Ralph E. Moore Jr.

By Ralph E. Moore, Jr.

Speaking of the AFRO’s theme of body, mind and spirit… three great women passed away recently.


Sister Marilyn Hopewell, my sixth grade teacher at St. Pius V School, was a most unusual nun. She passed away at 95 years old last week. She had a chin-up bar in the threshold to her classroom for all to use. But if a student stepped out of line, every so often Sister would reprimand by requiring the wayward one to grab the sturdy, door wide horizon pole and pull up until one’s chin was over the shiny silver bar. It was not easy at first, but with her persistence and encouragement, chin-ups got easier over time.

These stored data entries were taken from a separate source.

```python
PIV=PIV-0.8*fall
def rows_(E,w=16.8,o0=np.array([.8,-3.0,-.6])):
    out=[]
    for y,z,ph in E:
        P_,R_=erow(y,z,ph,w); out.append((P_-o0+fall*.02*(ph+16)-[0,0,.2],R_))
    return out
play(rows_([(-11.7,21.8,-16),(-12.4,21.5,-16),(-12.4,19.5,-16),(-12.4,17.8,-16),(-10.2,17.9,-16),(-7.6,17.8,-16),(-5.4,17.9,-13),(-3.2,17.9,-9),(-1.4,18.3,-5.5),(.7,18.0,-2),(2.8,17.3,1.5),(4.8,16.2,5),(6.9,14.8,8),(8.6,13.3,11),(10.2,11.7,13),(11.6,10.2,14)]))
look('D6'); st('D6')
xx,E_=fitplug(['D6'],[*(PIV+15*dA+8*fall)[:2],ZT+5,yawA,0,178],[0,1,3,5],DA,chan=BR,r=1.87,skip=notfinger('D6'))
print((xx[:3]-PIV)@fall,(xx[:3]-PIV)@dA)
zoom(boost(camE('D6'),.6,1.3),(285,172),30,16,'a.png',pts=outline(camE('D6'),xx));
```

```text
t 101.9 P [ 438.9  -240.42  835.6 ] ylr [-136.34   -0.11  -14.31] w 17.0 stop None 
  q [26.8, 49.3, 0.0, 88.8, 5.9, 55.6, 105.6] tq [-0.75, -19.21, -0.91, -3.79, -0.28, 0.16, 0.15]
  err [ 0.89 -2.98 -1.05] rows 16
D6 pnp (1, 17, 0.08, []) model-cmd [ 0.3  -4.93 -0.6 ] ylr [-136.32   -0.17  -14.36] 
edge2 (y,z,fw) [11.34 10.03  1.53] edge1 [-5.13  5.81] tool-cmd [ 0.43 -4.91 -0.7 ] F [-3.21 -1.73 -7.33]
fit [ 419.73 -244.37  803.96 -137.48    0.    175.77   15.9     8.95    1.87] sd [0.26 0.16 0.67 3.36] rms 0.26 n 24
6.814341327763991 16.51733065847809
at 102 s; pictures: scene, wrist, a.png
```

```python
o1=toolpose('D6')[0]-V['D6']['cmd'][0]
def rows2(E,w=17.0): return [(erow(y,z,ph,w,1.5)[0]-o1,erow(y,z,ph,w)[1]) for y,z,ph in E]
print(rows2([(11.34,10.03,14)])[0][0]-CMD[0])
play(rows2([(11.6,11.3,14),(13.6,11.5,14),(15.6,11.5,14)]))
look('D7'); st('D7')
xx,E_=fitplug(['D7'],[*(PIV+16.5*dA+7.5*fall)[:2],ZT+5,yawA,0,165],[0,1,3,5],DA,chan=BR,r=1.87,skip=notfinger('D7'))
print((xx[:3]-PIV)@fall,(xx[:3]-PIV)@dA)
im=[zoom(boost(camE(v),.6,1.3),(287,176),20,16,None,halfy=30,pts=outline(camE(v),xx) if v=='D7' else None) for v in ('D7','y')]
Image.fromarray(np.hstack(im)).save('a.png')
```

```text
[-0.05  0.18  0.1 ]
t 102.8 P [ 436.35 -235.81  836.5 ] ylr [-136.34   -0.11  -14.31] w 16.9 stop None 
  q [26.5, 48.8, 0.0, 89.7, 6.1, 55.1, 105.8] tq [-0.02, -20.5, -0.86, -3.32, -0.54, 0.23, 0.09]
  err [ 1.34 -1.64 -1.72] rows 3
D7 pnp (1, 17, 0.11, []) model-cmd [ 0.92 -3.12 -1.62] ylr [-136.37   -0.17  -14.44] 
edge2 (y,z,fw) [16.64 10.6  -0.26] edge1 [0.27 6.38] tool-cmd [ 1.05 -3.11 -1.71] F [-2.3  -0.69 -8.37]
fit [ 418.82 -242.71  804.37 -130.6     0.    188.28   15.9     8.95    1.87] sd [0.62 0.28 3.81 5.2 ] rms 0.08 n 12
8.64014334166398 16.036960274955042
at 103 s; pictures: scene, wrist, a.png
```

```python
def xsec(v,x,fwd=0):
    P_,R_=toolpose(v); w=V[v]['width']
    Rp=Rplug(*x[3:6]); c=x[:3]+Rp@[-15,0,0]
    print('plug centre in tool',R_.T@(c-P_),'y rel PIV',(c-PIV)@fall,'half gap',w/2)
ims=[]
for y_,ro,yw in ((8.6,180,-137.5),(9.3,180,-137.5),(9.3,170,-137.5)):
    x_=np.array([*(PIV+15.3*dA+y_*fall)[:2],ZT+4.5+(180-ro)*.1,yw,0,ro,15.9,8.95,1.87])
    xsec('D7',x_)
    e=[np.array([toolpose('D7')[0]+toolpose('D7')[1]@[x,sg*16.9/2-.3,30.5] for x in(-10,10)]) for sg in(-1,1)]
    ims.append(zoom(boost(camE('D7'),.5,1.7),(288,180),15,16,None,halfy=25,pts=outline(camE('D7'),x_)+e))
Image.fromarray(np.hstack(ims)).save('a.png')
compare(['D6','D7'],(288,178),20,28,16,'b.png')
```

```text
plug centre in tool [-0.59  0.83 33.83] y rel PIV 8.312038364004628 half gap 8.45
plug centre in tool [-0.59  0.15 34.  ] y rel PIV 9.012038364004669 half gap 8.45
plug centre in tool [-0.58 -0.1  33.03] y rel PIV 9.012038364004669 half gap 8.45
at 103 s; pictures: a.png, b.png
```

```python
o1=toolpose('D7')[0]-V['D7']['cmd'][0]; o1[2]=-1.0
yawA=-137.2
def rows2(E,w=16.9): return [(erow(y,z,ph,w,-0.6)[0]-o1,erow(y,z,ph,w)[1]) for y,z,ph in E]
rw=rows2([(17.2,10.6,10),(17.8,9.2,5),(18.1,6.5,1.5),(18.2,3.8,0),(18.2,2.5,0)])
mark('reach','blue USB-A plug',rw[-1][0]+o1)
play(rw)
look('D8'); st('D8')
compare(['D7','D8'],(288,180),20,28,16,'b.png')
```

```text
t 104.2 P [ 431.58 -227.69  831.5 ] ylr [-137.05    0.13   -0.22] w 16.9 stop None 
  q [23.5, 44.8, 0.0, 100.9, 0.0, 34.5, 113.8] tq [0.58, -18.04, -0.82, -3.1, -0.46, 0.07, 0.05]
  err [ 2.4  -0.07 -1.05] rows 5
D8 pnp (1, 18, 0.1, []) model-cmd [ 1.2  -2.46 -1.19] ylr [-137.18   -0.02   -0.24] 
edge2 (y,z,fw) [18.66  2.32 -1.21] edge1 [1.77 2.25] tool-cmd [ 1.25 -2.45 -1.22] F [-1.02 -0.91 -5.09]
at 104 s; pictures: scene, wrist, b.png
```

What made Sister Marilyn stand out was her commitment to physical fitness.  Her timely attention paid to it was in keeping with President John Kennedy’s 1961 focus on good health for all Americans. Only a month after his inauguration, the new administration convened a conference on physical fitness, reorganized Eisenhower’s Council on Youth Fitness, and chose a new director, Charles “Bud” Wilkinson, a highly successful University of Oklahoma football coach. True to Kennedy’s style of emphasizing matters, the new executive for the council was named a special consultant to the president. The president’s council unquestionably became President Kennedy’s council.

It was Sister Marilyn who gave us a gym class outside in the school yard. She insisted we do everything from jumping jacks to sit-ups out there on the asphalt. She herself looked the picture of good health, tall and in good shape.  And hers was the first gym class at the school.  “Sister Marilyn trained the student body for the Annual Field Day competitive games between schools that were held in Patterson Park. She could be seen playing dodge ball during recess and practice in sneakers—not regular nun shoes, said D.C. Superior Court Judge William M. Jackson, a former gym student.” Hers were very unusual moves for a nun—exercising the students and showing us her humanity and all.  And she really made a difference in a lot of young lives.


Gertrude Williams, the longtime and legendary principal of the Barclay Elementary-Middle School, died in late September of this year just five days shy of her 95th birthday.  She was an educator’s educator as the saying goes. 

Born in the state of Virginia, educated in Philadelphia and a graduate of Cheyney State, the oldest HBCU in the nation, the children of Baltimore were lucky that Ms. Gertrude then came here and made Baltimore her home.  She served valiantly as a teacher, a counselor and then a principal for 25 years at Barclay.

She believed in children and their abilities. Williams fought successive school superintendents (over the Calvert-private school- Curriculum) who didn’t understand the depths of her commitment to educating children nor her creativity.  She survived those battles while the school system’s top administrators lost.  They just didn’t know who they were messing with.  

Williams had a very sharp mind and a very big heart.  She was generous with praise, great as a counselor and a friend, if not a mother figure to many.  She knew how to listen and she willingly shared her wisdom with parents, community members and especially the children.  Jo Ann Robinson, a retired Morgan University professor, veteran of the civil rights movement and community activist, was a close friend of Gertrude Williams for 45 years since the day her son entered Barclay.  “She became a mother figure to many of us.  She had a counseling background.  In fact, she thought all teachers should have training in counseling.  Gertrude was generous in listening and in giving advice and she frequently reached into her own pocketbook to pay for things that others couldn’t.” She made a big difference in a lot of lives in Baltimore.


Sharon Jones was a peacemaker up to the day she died at age 82.  She left us on September 8. Sharon was an anti-war activist and a strong fighter for justice.  As a longtime financial supporter of the Nawal G. Rajeh Peace Camp, along with her wife, Cindy Farquhar, she put her money where her mouth was.  

Sharon was born in the MidWest of working class parents, educated as a mathematician including earning a Phd in the discipline. Jones worked at the University of Wisconsin before coming to Towson University where she became an anti-war activist.  She fought for women’s rights as a founding member of the Women’s Union of Baltimore, a socialist-feminist organization. Jones also started several feminist book clubs in her day. Jones was anti-war and pro-peace.  She could be seen around our city and the surrounding area demonstrating for various life and freedom giving causes.  She was highly dedicated to the children of Baltimore City. Her spirit will live on in the children she supported.